Each graph is specified as either frequency domain or time domain, and in freq domain you have the option for showing either spectrum or transfer function. For spectrum, it’s like the QA40x today. For transfer function, it will show gain/phase relative to the right channel. This fixes a deficiency in the main screen of the QA40x app where you couldn’t show phase (and had to use the automated test to get that).

Why 12 windows? The aim here is to allow larger, automated tests to show you a full view of your problem in one shot. That is, graph one might be captured time domain, graph 2 might be spectrum with THD/THDN meaurements, graph 3 is bargraph of spectrum, and graph 4 is a plot of THD versus power.

It will take some months to get to parity withe the QA40x app, but once that’s reached, it will very quickly exceed it.

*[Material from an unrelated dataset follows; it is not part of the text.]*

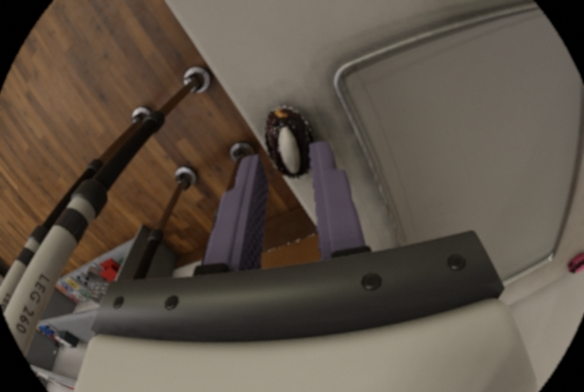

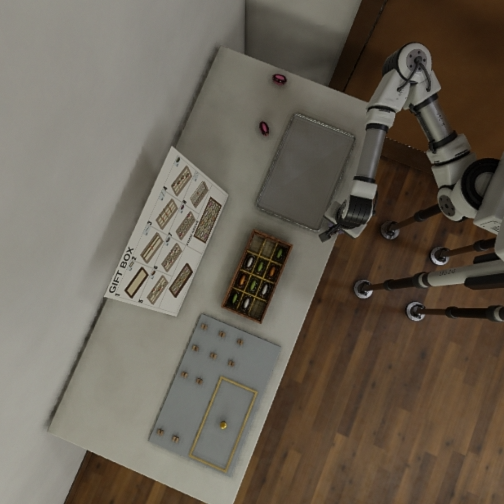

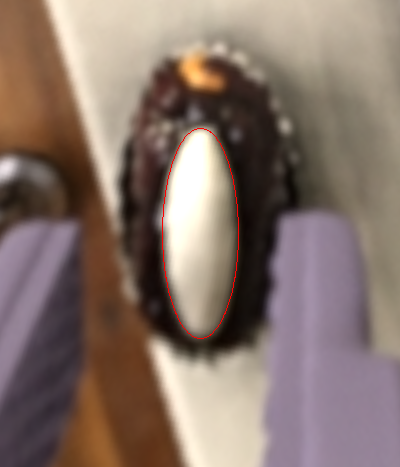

Localization to 7 languages will be in the initial release. These will be machine translated, so a native speaker might be able to help with improvements. The v1 app usually needed 100 to 200Mbytes of RAM while running, with a super tiny 5Mbyte distro. The v2 will probably sit and 300-400Mbytes of RAM while running, with a larger 100-200Mbyte distro. There’s been a lot of work done memory use, and so the consumption variability of the v2 app should be quite a bit better than the v1 up.